O retrato oval
Ela era uma modelo muito requisitada na mídia, fotografava, posava para propaganda e arte. Desfilava, estava sempre na TV e no cinema, pois tinha inclinação para atuar, porém tudo em que se envolvia era por prazer e profissionalismo.
Realmente bela, destoava de suas concorrentes e por isso atingiu fama internacional, quase intergaláctica. Ela tinha olhos grandes, profundos e feitos de luz. Seus lábios lembravam às frutas mais suculentas e eram adornados por róseas maçãs e queixo perfeito. Os cabelos dela eram a representação do castanho mais puro e sua ondulação e comprimento remetiam ao infinito.
Seu corpo era delgado, não era magricela e possuía curvas, como uma mulher real. Era mais alta que a maioria das mulheres e homens, porém isso não a fazia posta em rejeição, visto que era cobiçada por homens e mulheres de todo tipo.
Por ser uma musa extremamente importante e reconhecida, passou a ser cortejada por um dos maiores fotógrafos de seu século, homem com uma visão para além do normal, que extrapolava a representação para o mundo poético da imagem.

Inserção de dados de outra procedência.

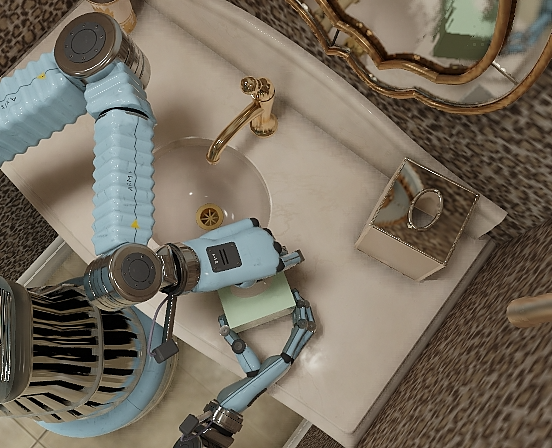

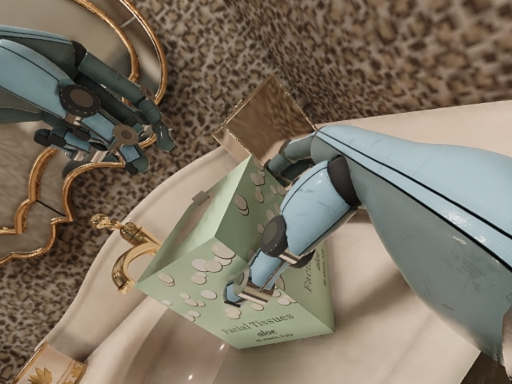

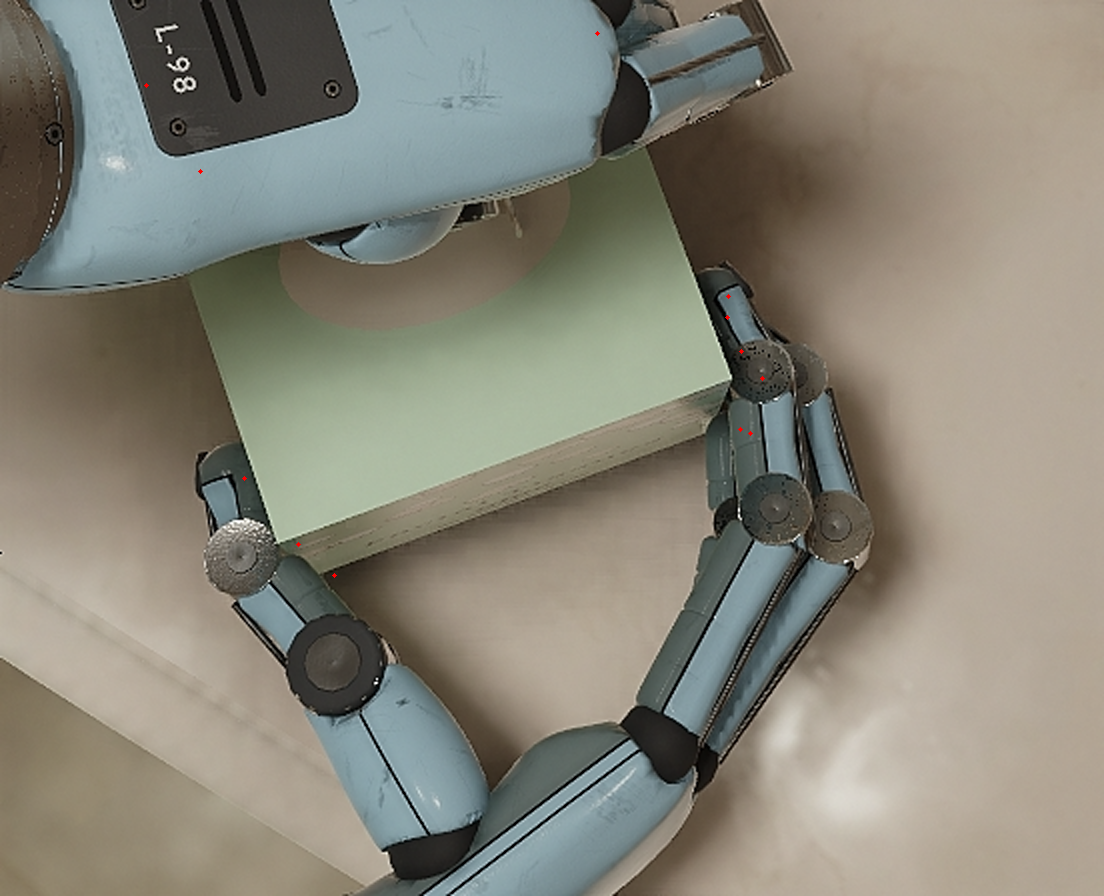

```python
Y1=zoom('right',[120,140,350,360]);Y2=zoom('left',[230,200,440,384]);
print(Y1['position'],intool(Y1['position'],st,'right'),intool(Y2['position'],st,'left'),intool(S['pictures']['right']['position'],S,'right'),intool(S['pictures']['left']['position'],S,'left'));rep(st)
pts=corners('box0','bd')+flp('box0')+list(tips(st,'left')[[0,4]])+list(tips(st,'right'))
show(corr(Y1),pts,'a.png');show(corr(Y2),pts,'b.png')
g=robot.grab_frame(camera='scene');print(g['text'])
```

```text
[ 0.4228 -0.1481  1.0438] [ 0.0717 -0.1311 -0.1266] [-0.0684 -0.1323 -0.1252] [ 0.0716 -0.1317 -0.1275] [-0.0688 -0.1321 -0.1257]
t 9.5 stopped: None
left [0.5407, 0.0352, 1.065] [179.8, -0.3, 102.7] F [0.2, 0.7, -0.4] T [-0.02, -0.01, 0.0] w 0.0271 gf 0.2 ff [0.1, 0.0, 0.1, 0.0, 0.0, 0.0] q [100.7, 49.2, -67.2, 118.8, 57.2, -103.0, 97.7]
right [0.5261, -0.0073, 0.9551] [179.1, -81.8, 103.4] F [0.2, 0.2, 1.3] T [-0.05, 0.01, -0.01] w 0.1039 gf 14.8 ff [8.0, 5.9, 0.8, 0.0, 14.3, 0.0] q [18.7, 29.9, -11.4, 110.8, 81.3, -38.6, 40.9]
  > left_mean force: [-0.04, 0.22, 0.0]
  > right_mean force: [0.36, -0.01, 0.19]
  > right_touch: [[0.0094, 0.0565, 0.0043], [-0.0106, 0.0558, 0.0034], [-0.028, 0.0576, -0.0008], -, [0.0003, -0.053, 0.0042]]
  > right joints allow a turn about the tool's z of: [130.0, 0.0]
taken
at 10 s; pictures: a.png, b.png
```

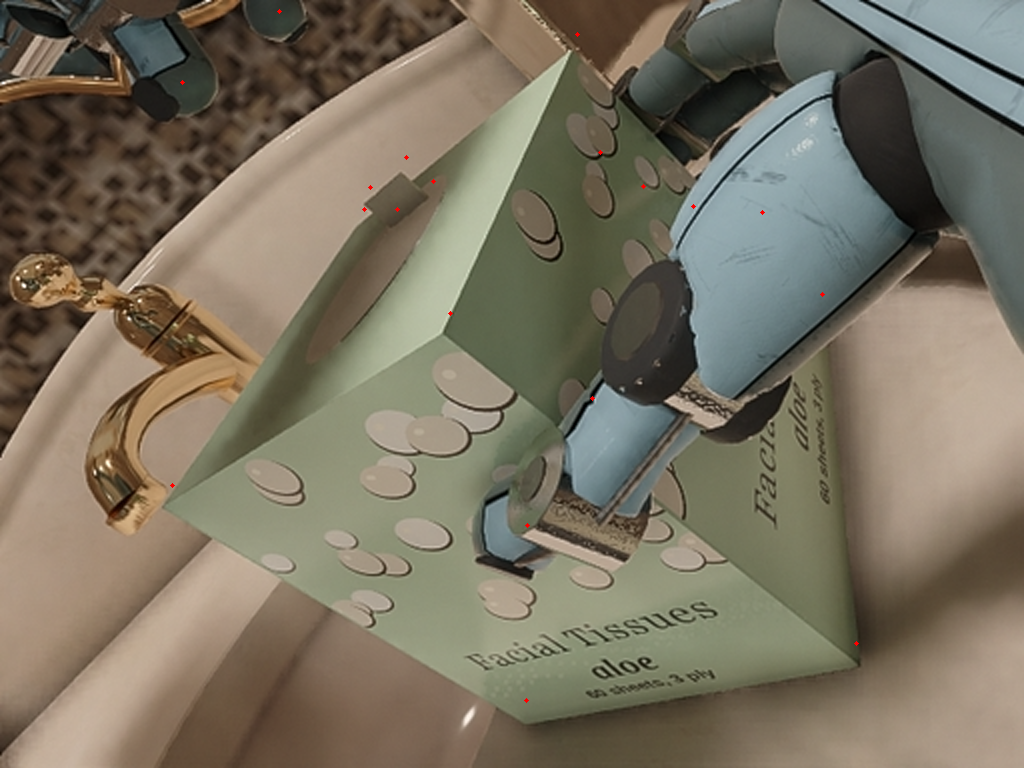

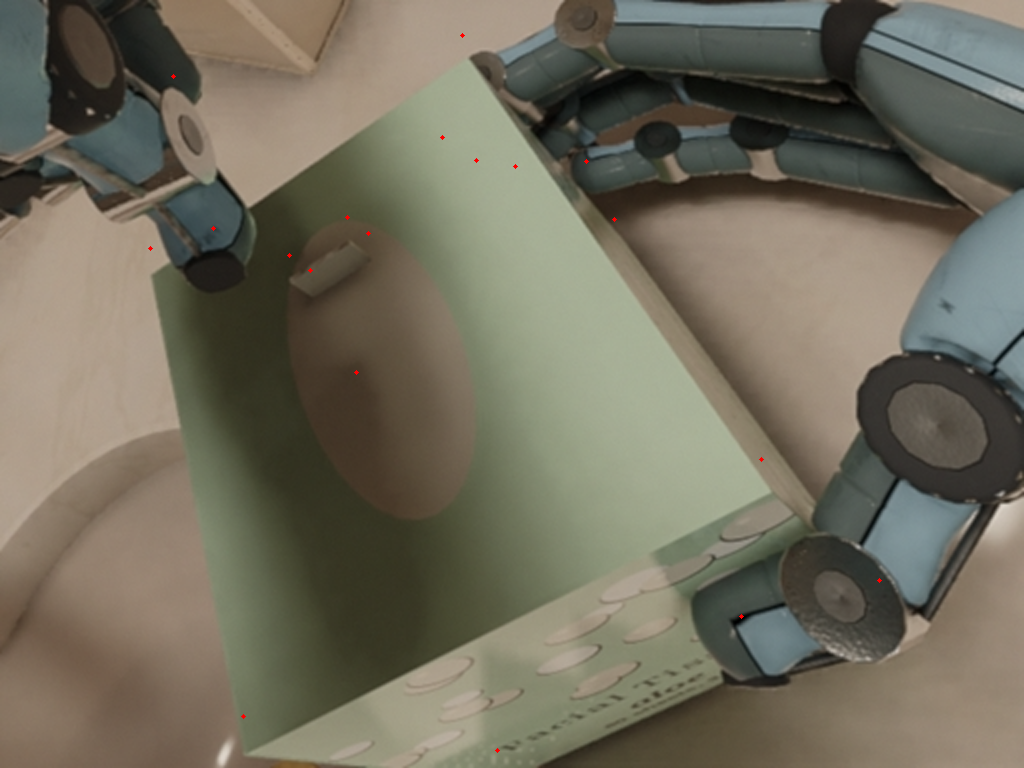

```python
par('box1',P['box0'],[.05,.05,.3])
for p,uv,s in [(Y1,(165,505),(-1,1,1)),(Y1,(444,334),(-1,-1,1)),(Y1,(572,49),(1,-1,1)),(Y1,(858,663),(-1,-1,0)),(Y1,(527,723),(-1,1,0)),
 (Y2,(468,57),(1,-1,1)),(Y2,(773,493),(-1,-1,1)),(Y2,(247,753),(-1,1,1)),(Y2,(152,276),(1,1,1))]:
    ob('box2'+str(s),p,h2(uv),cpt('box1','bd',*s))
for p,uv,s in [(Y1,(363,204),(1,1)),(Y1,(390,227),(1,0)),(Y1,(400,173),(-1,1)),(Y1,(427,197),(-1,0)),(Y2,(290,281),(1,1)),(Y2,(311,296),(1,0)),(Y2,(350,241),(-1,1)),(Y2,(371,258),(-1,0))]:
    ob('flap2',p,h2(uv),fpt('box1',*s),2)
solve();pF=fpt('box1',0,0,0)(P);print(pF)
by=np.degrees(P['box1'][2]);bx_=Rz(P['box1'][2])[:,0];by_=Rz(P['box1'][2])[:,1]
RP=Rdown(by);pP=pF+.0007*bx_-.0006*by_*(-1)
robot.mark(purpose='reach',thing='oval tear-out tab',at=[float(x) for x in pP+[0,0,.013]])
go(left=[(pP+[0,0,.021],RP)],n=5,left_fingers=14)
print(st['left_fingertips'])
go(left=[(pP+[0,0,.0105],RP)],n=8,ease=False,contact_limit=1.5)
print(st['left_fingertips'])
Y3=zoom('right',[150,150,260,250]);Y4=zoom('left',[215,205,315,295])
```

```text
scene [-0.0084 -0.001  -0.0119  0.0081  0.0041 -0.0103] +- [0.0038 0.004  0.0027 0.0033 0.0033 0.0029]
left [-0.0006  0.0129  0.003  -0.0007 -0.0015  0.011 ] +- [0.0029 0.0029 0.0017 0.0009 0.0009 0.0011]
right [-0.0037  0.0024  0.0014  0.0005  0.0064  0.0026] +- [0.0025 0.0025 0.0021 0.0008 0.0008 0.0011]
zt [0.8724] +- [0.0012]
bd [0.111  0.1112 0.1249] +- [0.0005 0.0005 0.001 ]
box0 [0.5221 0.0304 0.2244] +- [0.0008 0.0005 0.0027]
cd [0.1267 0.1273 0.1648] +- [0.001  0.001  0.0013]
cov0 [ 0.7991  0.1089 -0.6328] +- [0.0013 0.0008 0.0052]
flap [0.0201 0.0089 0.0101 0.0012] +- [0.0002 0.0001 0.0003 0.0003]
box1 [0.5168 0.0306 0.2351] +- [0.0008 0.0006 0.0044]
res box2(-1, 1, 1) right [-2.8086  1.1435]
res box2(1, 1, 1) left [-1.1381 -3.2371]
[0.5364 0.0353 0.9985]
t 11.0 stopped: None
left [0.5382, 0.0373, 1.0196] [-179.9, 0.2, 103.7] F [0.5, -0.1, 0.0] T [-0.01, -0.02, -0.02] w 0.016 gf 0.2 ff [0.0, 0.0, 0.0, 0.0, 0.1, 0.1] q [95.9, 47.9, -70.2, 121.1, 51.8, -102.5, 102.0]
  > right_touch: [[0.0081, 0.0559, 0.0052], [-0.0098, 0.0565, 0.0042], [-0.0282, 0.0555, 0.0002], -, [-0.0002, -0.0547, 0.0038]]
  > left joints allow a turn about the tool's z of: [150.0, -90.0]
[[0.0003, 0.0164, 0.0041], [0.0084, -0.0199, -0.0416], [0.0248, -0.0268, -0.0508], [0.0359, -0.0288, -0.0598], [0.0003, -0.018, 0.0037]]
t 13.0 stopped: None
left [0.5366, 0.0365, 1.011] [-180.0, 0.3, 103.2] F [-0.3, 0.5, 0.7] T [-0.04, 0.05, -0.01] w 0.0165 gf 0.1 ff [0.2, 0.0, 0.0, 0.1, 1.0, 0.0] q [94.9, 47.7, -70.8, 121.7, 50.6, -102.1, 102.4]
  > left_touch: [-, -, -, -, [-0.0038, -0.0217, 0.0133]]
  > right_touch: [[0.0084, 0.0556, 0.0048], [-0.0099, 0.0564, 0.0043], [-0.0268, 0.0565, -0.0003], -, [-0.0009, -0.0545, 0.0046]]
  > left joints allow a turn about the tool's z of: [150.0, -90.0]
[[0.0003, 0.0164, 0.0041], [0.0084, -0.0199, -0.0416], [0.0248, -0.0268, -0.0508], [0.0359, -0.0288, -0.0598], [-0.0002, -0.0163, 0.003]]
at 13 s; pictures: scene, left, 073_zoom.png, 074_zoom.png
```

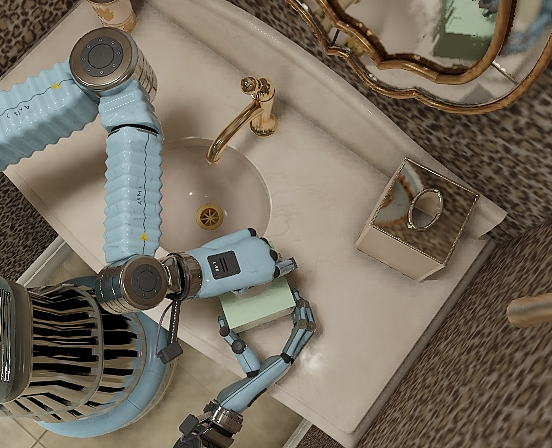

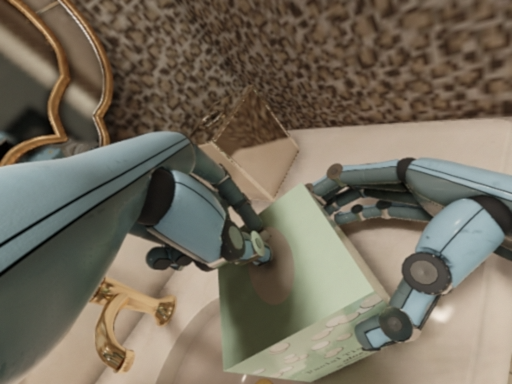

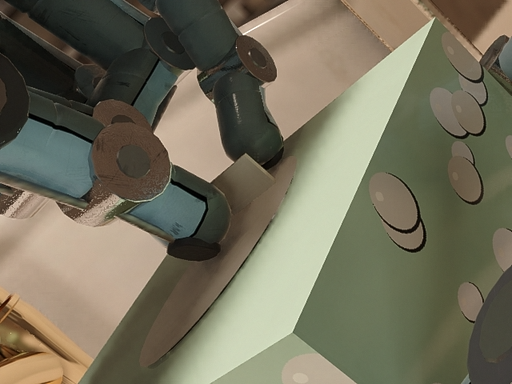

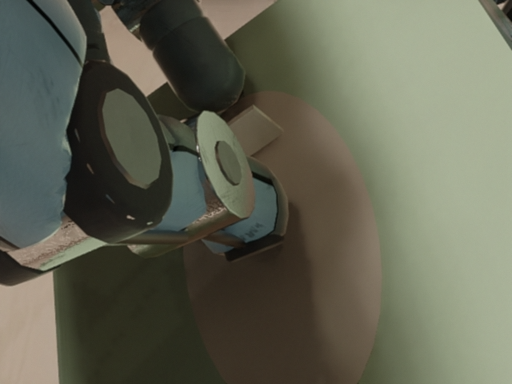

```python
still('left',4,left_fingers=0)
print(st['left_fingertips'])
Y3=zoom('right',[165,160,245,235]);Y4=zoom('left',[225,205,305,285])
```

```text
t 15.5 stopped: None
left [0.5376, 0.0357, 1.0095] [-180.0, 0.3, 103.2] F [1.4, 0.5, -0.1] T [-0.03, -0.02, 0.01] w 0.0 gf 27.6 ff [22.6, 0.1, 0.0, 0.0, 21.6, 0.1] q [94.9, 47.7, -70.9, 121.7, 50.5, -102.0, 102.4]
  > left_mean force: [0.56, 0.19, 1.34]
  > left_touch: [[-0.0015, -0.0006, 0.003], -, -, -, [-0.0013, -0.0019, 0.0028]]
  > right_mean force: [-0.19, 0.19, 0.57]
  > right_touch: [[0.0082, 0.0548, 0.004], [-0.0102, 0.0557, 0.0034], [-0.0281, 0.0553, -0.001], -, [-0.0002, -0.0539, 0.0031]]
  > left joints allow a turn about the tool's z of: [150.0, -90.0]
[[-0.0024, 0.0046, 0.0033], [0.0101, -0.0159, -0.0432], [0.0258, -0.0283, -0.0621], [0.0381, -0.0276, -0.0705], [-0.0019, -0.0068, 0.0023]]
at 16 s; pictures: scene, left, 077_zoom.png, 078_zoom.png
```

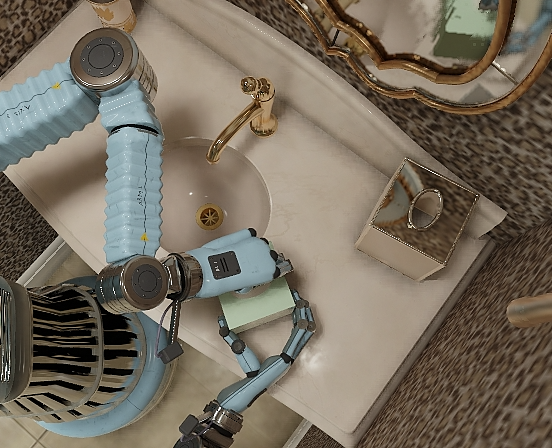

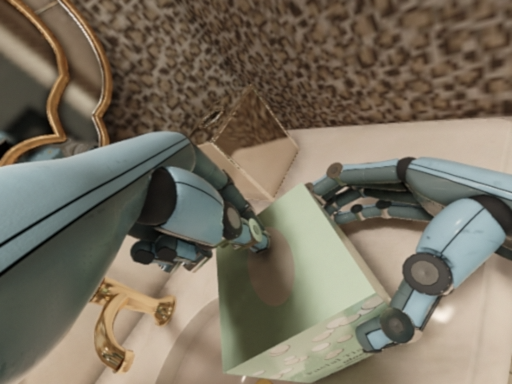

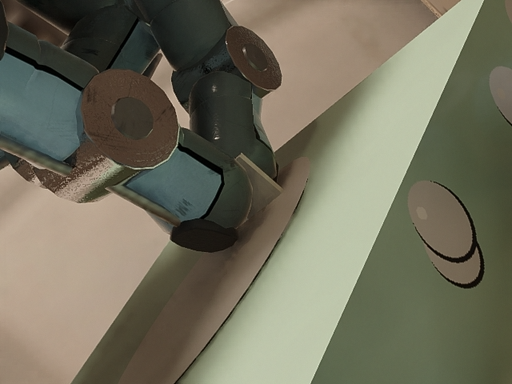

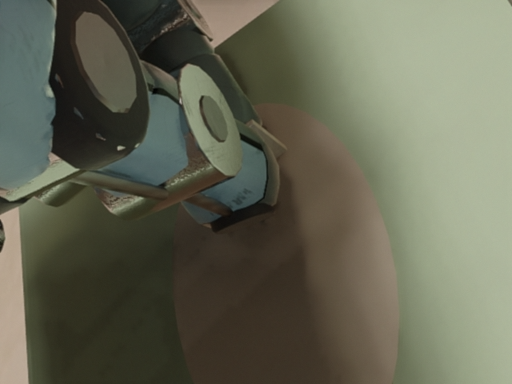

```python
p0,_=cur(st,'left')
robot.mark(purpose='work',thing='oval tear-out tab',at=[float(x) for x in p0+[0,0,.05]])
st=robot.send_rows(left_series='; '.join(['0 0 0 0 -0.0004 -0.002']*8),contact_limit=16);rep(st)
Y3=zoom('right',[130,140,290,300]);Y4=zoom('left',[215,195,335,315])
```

Aconteceu por acaso, em uma festa de lançamento da nova linha de lingerie que nossa musa havia representado e este fotógrafo era convidado de honra, e fazia a cobertura da moça naquele evento, pois ambos foram contratados para desenvolver a campanha de outono/inverno dessa grande marca, logo em seguida. Eles recebiam muito por cumprir suas funções, eram ricos e famosos, e eram extremamente competentes naquilo que faziam.
Ela posava e ele a retratava poeticamente, sem se esquecer da visão comercial necessária. Ele não gostou de seu figurino naquele evento, e já cortejando a musa, propôs que ele mesmo desenvolvesse o figurino para a campanha. Ela aceitou com a condição de participar deste desenvolvimento de figurino.
Aquela marca respeitava os processos criativos de seus contratados, apenas pediram para que fossem o acompanhados pelo figurinista chefe, para terem um apoio especializado.
A campanha foi formidável, segundo a mídia, foi o auge da carreira daquele casal, que se envolveu emocionalmente e casou-se logo que concluiu-se todo o trabalho. Todos estavam felizes com a novidade e deixavam claro que eles deveriam manter-se abertos para mídia. Todos desejavam consumi-los.
Foram morar no país de origem do fotógrafo, o lar era um castelo gótico que ele decorou com ajuda de uma amiga, que viria a conviver com o casal mulher inteligente que prestava abertamente com nossa musa.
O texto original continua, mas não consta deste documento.